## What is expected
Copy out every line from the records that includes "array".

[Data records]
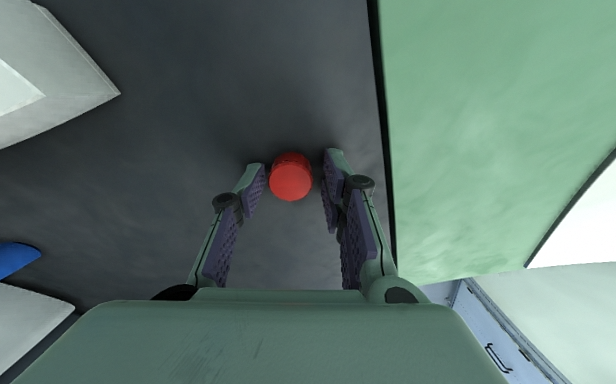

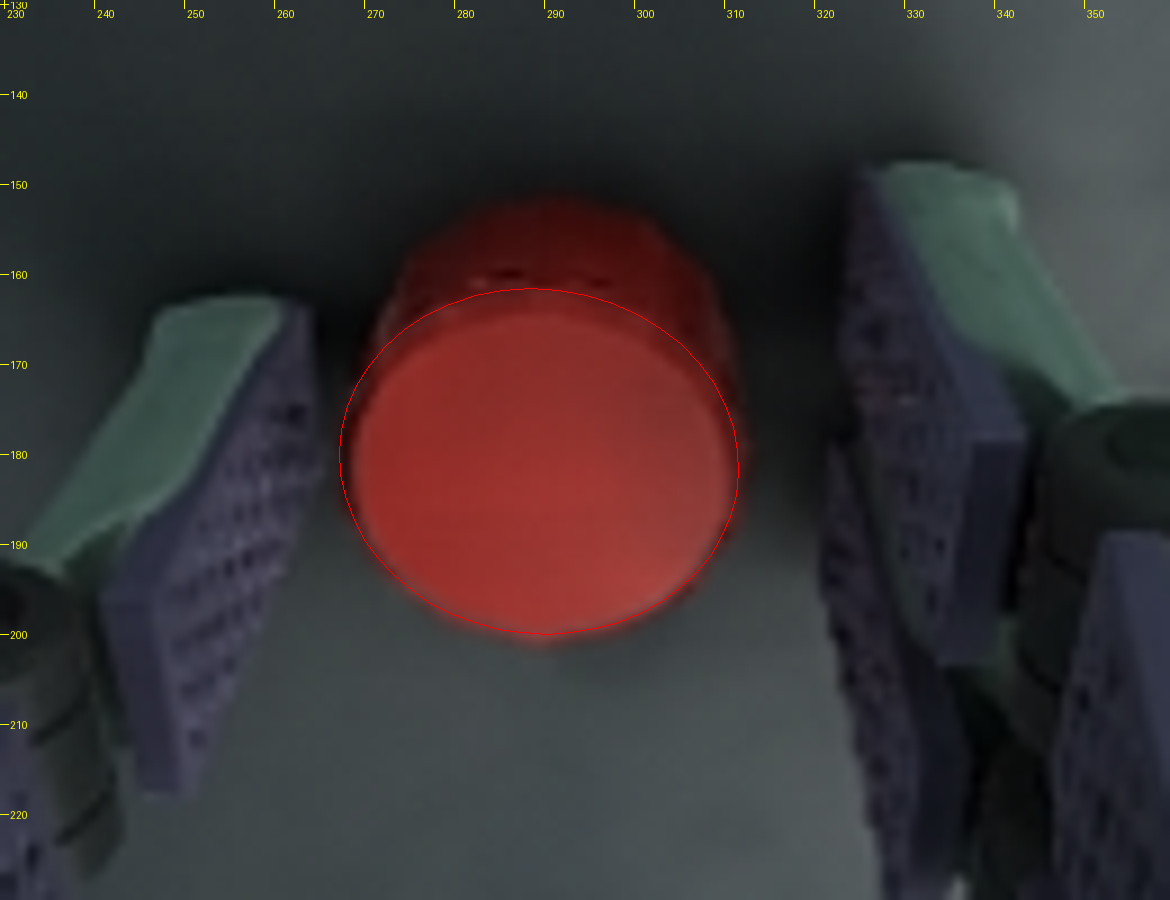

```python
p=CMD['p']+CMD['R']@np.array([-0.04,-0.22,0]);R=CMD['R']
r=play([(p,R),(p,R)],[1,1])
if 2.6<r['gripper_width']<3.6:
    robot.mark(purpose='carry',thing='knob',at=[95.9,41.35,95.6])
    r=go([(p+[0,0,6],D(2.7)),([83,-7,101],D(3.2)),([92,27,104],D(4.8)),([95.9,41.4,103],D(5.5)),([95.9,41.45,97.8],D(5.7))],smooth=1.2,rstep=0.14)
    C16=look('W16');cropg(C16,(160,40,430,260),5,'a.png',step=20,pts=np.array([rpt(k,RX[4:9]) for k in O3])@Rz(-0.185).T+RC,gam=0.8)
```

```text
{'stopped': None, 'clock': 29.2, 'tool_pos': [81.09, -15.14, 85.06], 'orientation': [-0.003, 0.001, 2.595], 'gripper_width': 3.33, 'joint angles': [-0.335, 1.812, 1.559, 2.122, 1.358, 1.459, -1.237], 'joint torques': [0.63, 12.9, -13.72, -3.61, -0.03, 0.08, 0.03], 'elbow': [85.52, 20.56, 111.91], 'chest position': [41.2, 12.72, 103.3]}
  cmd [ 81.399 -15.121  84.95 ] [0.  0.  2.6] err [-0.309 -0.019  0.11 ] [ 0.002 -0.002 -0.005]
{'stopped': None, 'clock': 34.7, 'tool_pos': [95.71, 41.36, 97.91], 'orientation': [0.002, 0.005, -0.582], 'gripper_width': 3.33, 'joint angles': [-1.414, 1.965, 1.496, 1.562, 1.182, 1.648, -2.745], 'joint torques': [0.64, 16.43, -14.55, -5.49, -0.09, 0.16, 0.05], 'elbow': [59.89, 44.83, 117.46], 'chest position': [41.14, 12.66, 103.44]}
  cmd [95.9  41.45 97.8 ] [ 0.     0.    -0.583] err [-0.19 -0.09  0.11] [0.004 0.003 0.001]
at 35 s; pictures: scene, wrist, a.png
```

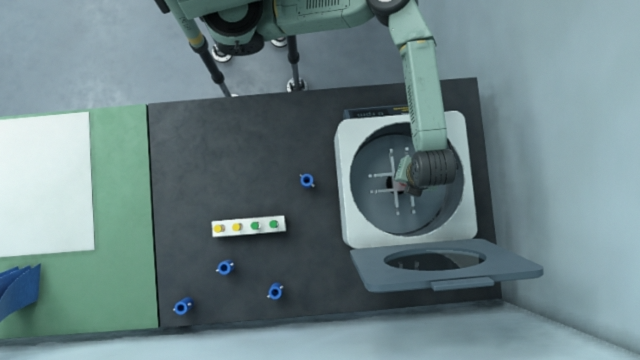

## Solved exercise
p=CMD['p']+CMD['R']@np.array([-0.04,-0.22,0]);R=CMD['R']
    C16=look('W16');cropg(C16,(160,40,430,260),5,'a.png',step=20,pts=np.array([rpt(k,RX[4:9]) for k in O3])@Rz(-0.185).T+RC,gam=0.8)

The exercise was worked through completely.